Writer details history behind Bob Marley classic in new book
Iconic Bob Marley song has Whitney Pier roots.
One of Bob Marley’s most famous songs had its roots in a speech given in Whitney Pier in 1937 by African-American leader Marcus Garvey.
Halifax-based writer Jon Tattrie has uncovered the history behind “Redemption Song” and much of it is the result of that speech given by Garvey, founder of the United Negro Improvement Association. Tattrie has taken this research and turned it into his latest book, “Redemption Songs: How Bob Marley’s Nova Scotia Song Lights The Way Past Racism.”
“When the UNIA halls first opened in the early 1900s, Garvey was a global star, commanding huge audiences around the world,” said Tattrie in an email interview. “In 1920, he led a gigantic parade through Harlem, New York, as the provisional president of Africa. But the U.S government jailed him for five years on bogus charges and after he was released, he struggled to get permission to enter countries and drive his UNIA forward. His career withered, his health failed, and by the mid-1930s he had fallen pretty low. But the people of Cape Breton did not forget him, nor abandon him.”

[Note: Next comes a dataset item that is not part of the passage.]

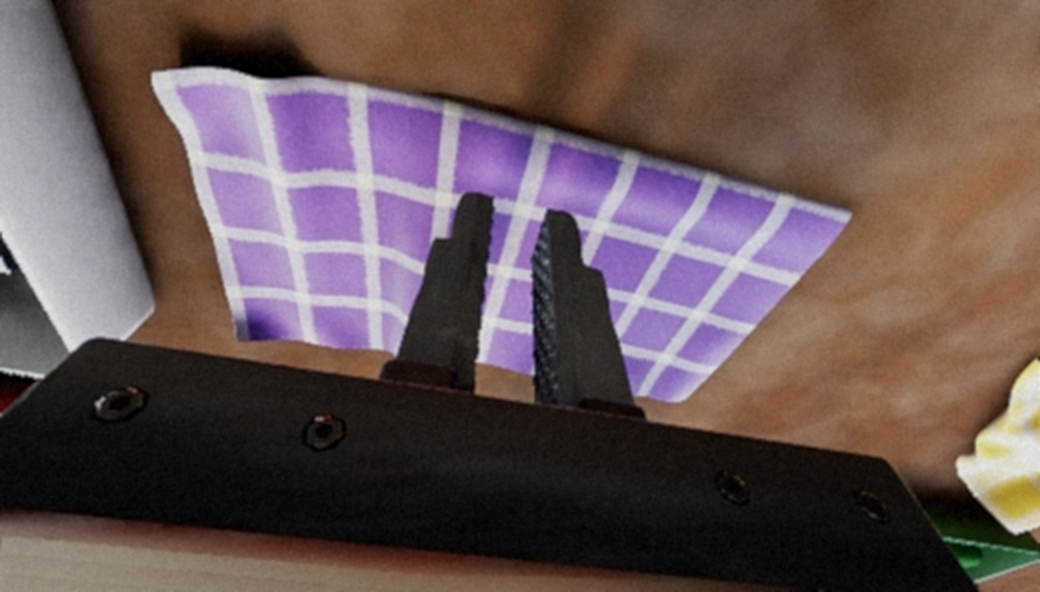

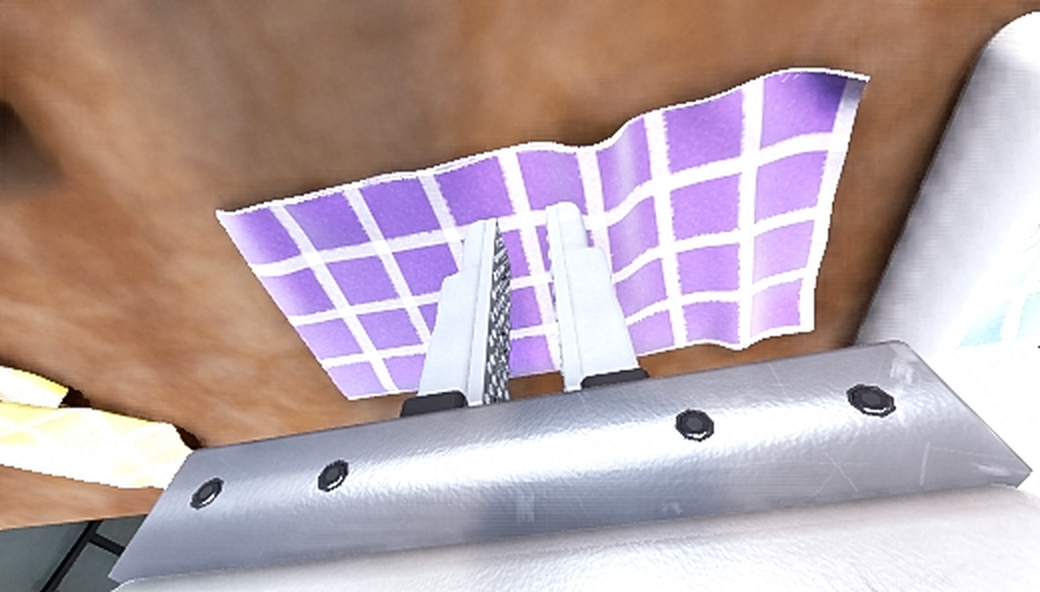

According to Tattrie, Cape Bretoners kept the UNIA dreams alive and Garvey was inspired by their loyalty.
“The mayor came out, as did several other dignitaries,” says Tattrie. “Garvey was clearly buoyed by their welcome and delivered one of the great speeches of his lifetime. ‘I shall never forget this my first appearance in Sydney and in Nova Scotia,’ he said. He spoke positively about Canada, and expressed his admiration for the African Nova Scotian community. Toward the end of a rousing talk, he said: ‘We are going to emancipate ourselves from mental slavery because whilst others might free the body, none but ourselves can free the mind.’ It was the first — and only — time he used that phrase.”

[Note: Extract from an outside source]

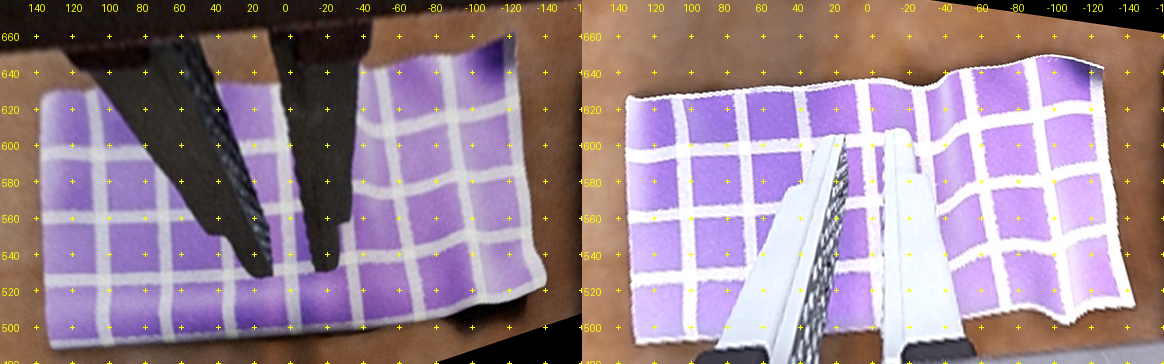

Garvey’s words would later be reborn in Marley’s “Redemption Song”. The singer/songwriter was born in the same area of Jamaica as Garvey and probably studied his work. When Marley learned he was dying of cancer in the late 1970s, he turned to Garvey for inspiration for what would be his last song. Tattrie says Marley likely read Garvey’s Sydney speech in Black Man magazine, and was clearly struck by the emancipation line.
“For Marley, the solution was mental emancipation. So he wrote ‘Redemption Song’, and the focal point is a near-direct quote of Garvey’s Nova Scotia speech: “Emancipate yourselves from mental slavery/none but ourselves can free our minds.”
Tattrie, an award-winning, multi-media freelance journalist and author, will be in Sydney on Tuesday, Feb. 21, to promote the book. He will give a talk at 3 p.m. at the Cape Breton University Library and he will be featured in the evening at 7 p.m. during Governor’s monthly book pub.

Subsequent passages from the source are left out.